Un estudio publicado en Nature revela que las pequeñas zonas de deforestación, a menudo menores de 2 hectáreas, en los bosques tropicales húmedos son responsables de más de la mitad de las pérdidas de carbono durante los últimos 30 años.
África y el Sudeste Asiático son particularmente vulnerables. Llevada a cabo por un equipo internacional dirigido por el Laboratorio de Ciencias del Clima y del Medio Ambiente (CEA/CNRS/UVSQ), esta investigación pone de relieve el impacto desproporcionado de las pequeñas actividades humanas en la pérdida de carbono forestal, subrayando la necesidad de protección y políticas de lucha contra la deforestación en todos los niveles para salvaguardar estos ecosistemas vitales.
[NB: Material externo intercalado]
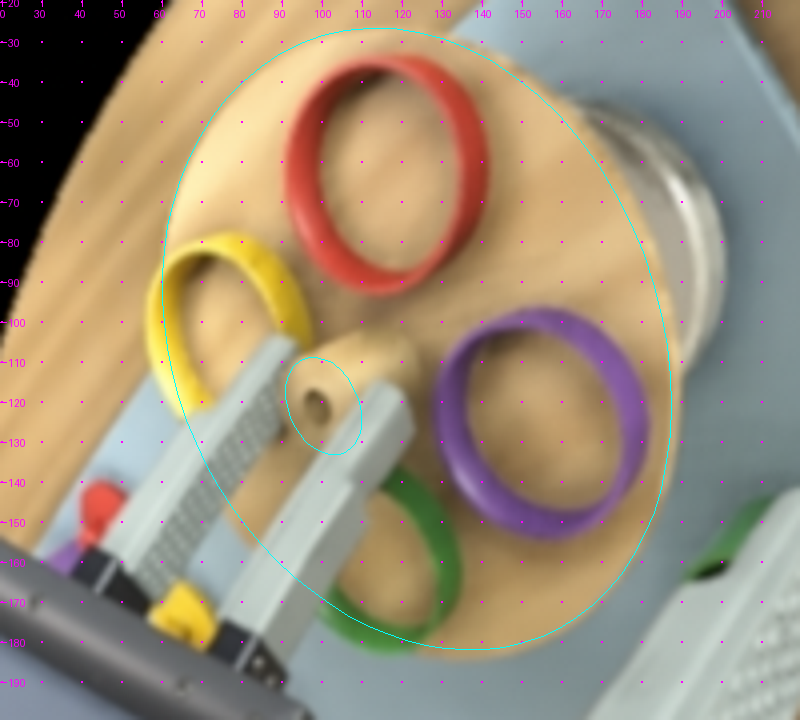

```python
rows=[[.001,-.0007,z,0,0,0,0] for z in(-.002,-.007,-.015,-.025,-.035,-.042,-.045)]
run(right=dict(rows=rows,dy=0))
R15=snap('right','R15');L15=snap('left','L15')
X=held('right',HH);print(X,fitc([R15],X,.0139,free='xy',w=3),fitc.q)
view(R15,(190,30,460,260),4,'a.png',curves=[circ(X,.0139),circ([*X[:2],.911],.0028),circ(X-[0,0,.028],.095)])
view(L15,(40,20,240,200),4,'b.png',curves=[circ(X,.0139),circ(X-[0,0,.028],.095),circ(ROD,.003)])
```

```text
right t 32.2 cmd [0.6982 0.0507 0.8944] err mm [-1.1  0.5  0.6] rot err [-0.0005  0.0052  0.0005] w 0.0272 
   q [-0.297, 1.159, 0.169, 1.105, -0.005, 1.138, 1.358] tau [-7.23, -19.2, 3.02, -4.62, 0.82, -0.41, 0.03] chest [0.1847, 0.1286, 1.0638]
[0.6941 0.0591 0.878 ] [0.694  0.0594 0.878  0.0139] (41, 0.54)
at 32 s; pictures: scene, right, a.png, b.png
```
Los bosques tropicales tienen reservas de carbono muy elevadas en la biomasa y desempeñan un papel esencial en la lucha contra el cambio climático. Almacenan cerca de la mitad del carbono forestal terrestre, pero están gravemente amenazados por las actividades humanas.
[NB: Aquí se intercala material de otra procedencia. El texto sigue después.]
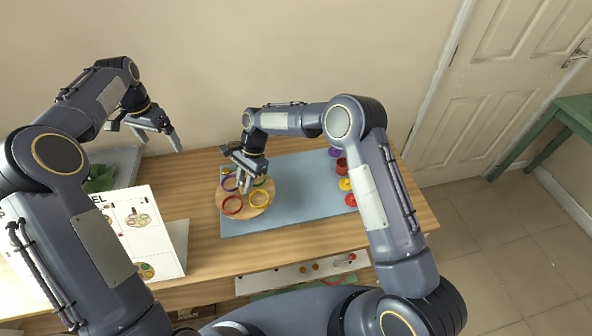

Un reciente estudio realizado por un equipo de investigadores internacionales que integra datos satelitales de alta resolución, muestra que las pequeñas perturbaciones (menos de 2 hectáreas, el equivalente a 2 campos de fútbol) representan solo el 5 % de las zonas deforestadas, pero son el origen del 56 % de las pérdidas netas de carbono. Estas pérdidas se deben principalmente a la conversión persistente de bosques en cultivos, pastos, carreteras o zonas urbanas.
"Nuestro estudio revela que las pequeñas perturbaciones forestales, y no solo las grandes deforestaciones o los incendios que se ven típicamente en la Amazonía, son la causa de la mayoría de las pérdidas de carbono tropical. Proteger los bosques jóvenes en regeneración es tan esencial como prevenir la deforestación", explica Yidi Xu, investigadora postdoctoral en el LSCE y primera autora del estudio.
Los resultados ponen de relieve tres prioridades para proteger el clima:
- Reducir la expansión agrícola y la degradación de los bosques, especialmente en África y el Sudeste Asiático, donde estas perturbaciones representan más del 97 % de las pérdidas netas de carbono.
- Proteger los bosques jóvenes en regeneración, que desempeñan un papel clave en la absorción de CO₂ y la mitigación del cambio climático.
- Reforzar la vigilancia de las zonas forestales más vulnerables, donde los bosques ricos en carbono están cada vez más expuestos.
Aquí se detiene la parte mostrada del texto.